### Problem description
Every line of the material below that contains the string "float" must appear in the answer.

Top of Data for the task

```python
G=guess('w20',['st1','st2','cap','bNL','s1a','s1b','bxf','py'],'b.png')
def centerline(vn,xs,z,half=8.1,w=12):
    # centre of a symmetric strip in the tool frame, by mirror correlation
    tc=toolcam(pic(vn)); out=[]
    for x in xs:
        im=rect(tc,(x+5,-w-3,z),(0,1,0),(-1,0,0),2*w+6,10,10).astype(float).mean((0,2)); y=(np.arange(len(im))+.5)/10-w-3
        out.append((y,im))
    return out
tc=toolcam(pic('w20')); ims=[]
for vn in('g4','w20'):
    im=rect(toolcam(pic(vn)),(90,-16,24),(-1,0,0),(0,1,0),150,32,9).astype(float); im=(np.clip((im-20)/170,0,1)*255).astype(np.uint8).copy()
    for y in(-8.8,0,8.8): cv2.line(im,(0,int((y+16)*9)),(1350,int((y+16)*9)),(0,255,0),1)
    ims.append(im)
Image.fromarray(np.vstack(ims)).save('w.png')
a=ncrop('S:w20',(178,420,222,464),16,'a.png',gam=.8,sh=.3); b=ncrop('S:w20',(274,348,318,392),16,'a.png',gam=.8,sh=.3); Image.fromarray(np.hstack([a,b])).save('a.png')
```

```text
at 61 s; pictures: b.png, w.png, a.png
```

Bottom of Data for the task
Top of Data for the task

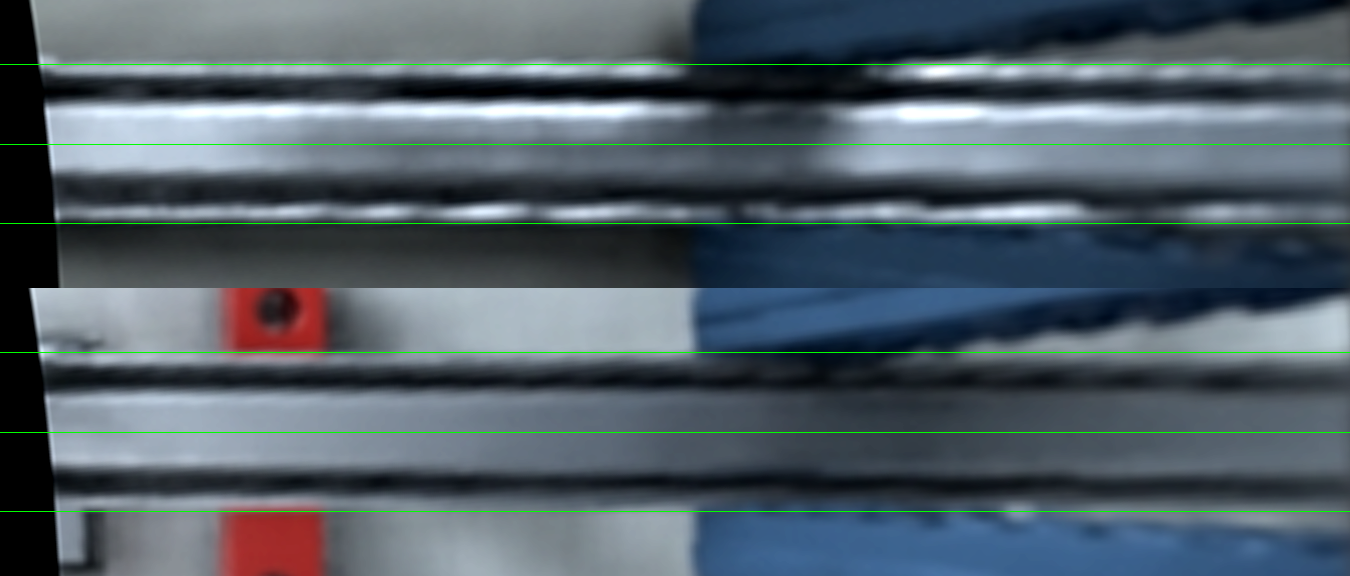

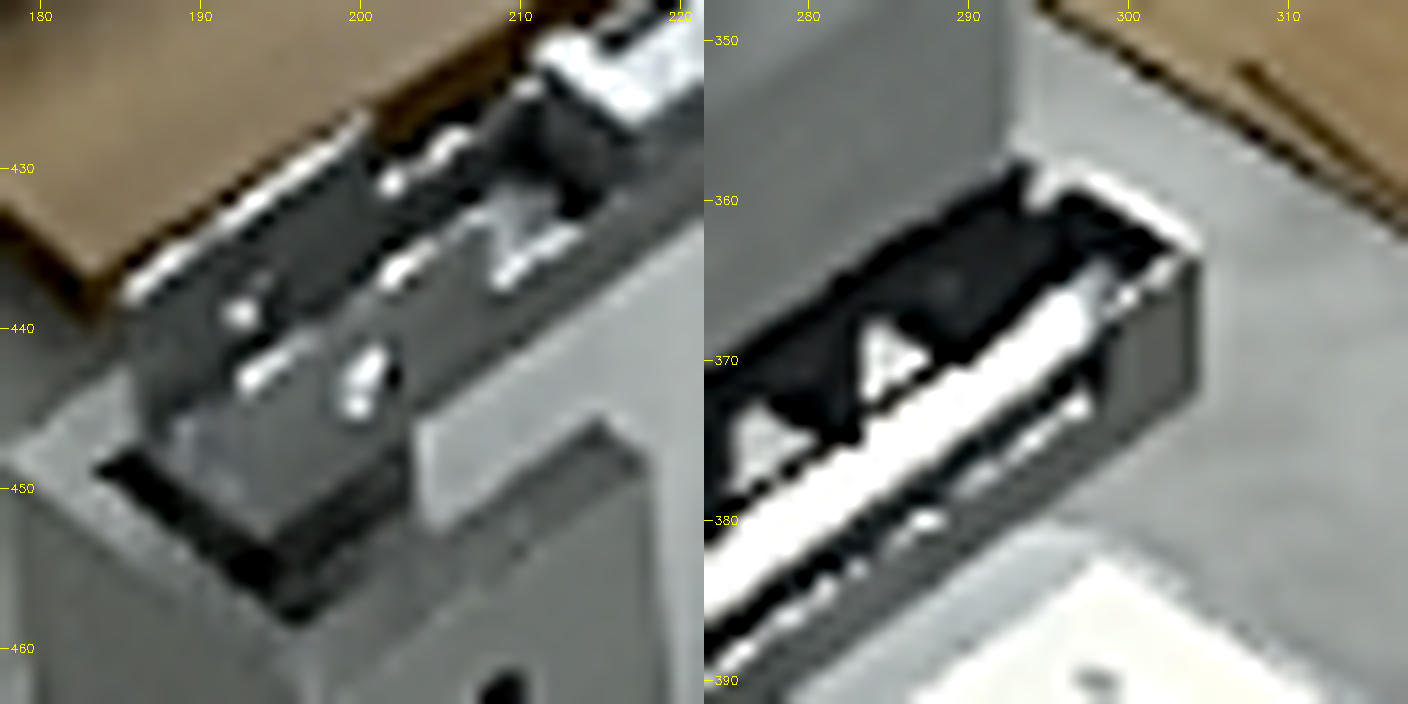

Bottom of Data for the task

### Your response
        im=rect(tc,(x+5,-w-3,z),(0,1,0),(-1,0,0),2*w+6,10,10).astype(float).mean((0,2)); y=(np.arange(len(im))+.5)/10-w-3
    im=rect(toolcam(pic(vn)),(90,-16,24),(-1,0,0),(0,1,0),150,32,9).astype(float); im=(np.clip((im-20)/170,0,1)*255).astype(np.uint8).copy()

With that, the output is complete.